The prohibition of mortgages secured by estate peasants had two consequences. Firstly, the sales of noble estates increased in the 1790s and by the beginning of the nineteenth century almost all the largest estates had changed owners, because the nobility estimated that their estates were not productive enough. For instance, the Shuvalovs, Saltykovs and Chernyshevs sold their estates to business-orientated commercial counsellors Aleksander Vasil'evich Ol'khin and Mikhail Mikhailovich Blandov, both from St. Petersburg. These new owners had clearly bought the estates for economic reasons: they tried to produce foodstuff and firewood for the markets of St. Petersburg. Secondly, the refusal of a mortgage led to controversies on the estates when the pomeshchiki tried to increase taxes on those estates which the owners decided not to sell.

The Estate Peasants' and Local Courts' Idea of Land-Holding

Besides arguments based on the concept of zemlevladenie and the mortgaging of estate peasants, there is a third argument illustrating the restrictions on noble land-holding in eighteenth-century 'Old Finland'. As well as considering the opinions of the nobility and officials, it is important to analyze how the estate peasants themselves viewed the problem of landholding. This approach also provides the opportunity to test how the local courts representing the tsar and the government understood the limitations on noble land-holding and the rights of the estate peasants. In the last chapter I argued that land-holding was limited by the local courts, which based their decisions on the Swedish laws. But how did the courts act when two estate peasants quarrelled over the boundaries between their farms or fields, for instance? This kind of lawsuit was impossible, in practice and even in principle, between Russian serfs, who did not even have the possibility to complain against their masters.

One notes from the records of the lower and upper courts of 'Old Finland' that there were many cases of estate peasants going to court over the control of their farms. The most typical cases were those in which two estate peasants (usually brothers or near relatives), were fighting over the inheritance of a farm. But it was also common for two estate peasants to quarrel about the boundaries between their farms. And there are cases where two or even more landed estate villages fought as communities over the borders between their fields, common forestries or pastures.
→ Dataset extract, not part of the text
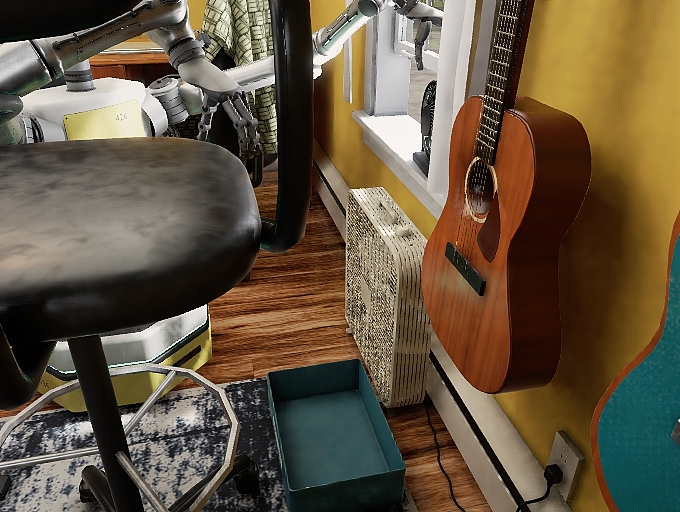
These cases, in which two or more villages were involved, were the most complicated. For instance, peasants in two different villages from the estate of Valkjärvi in the district of Vyborg owned by the vice-president of the Admiralty, Count Ivan Grigor´evich Chernyshev, complained about the boundaries between their villages to the civil court of Vyborg in 1794. In a case on the same estate in 1786 a total of seven villages and the estate office (kontora) were in dispute over possession of a small piece of land. It was even possible for village communities from two different estates to be summoned to appear before the court over cases of disputed possession of plots or boundaries between villages. In April 1795 the estate peasants of Countess Natal´ia Petrovna Golitsyna (neé Chernysheva) from the parish of Valkjärvi and those of Count Ivan Grigor´evich Chernyshev from the parish of Muolaa quarelled over the ownership of a piece of land situated between their estates. Even peasants from estate and crown lands could have disputes about boundaries or a piece of land. For instance, in 1755-6 the church peasants of Valamo monastery in the parish of Sakkola were fighting against the crown peasants from Räisälä parish over boundaries.
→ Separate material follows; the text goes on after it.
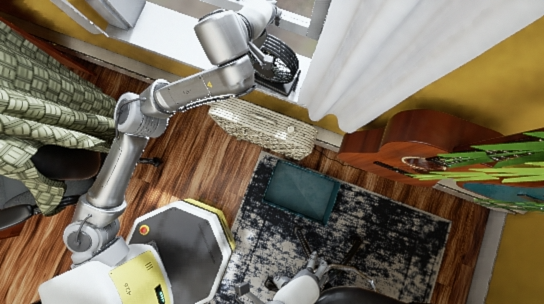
It is very obvious that the estate peasants had the same juridical rights to complain to the lower and upper courts as the nobility. The peasants knew their rights very well and dared to use them. It is also clear that the pomeshchiki of 'Old Finland' realized that the guberniia of Vyborg differed from other parts of the Empire. The courts did not ask for the opinions of the pomeshchiki in cases of disputes of land ownership or boundaries between estate peasants. The Swedish tradition of the rights of the peasantry to resolve matters of private law was still observed in eighteenth-century 'Old Finland' and the crown officials in local and central government and even pomeshchiki themselves were very aware of the rights of the estate peasants. The formulations of the zhalovannye gramoty did not include the same practices as they did in other parts of the Empire.

The Taxation of Estate Peasants

The tax burdens of the estate peasants differed from those on noble estates in Russia. The most important difference between 'Old Finland' and the heart of Russia was the controlling power of the revenue department and local courts in fixing the terms of taxation. In 1728 an edict was issued which based taxation of the provinces of Vyborg and Kexholm on the Swedish model. The edict also affected the landed estates. Three years earlier the same kind of taxation reform had been initiated in Estonia and Livonia. This taxation was basedon local laws and traditions, in other words taxation reform in 'Old Finland' was not an oddity in the conquered provinces.

During the Great Northern War both the Swedish and Russian troops had marched on the Karelian isthmus from all directions. Peasant households were ruined and the population decreased sharply, which meant that the capacity of the peasants declined. The new taxation system was implemented with the support of the leaders of local peasant communities, who sent a group of peasants to work with the Revision Committee, which was headed by the assessor of the College of State Revenues, Anton Johan von Saltza (1683-1753). As a result of the work of the Revision Committee, the burdens on peasant households decreased in comparison with the period of Swedish rule in the seventeenth century.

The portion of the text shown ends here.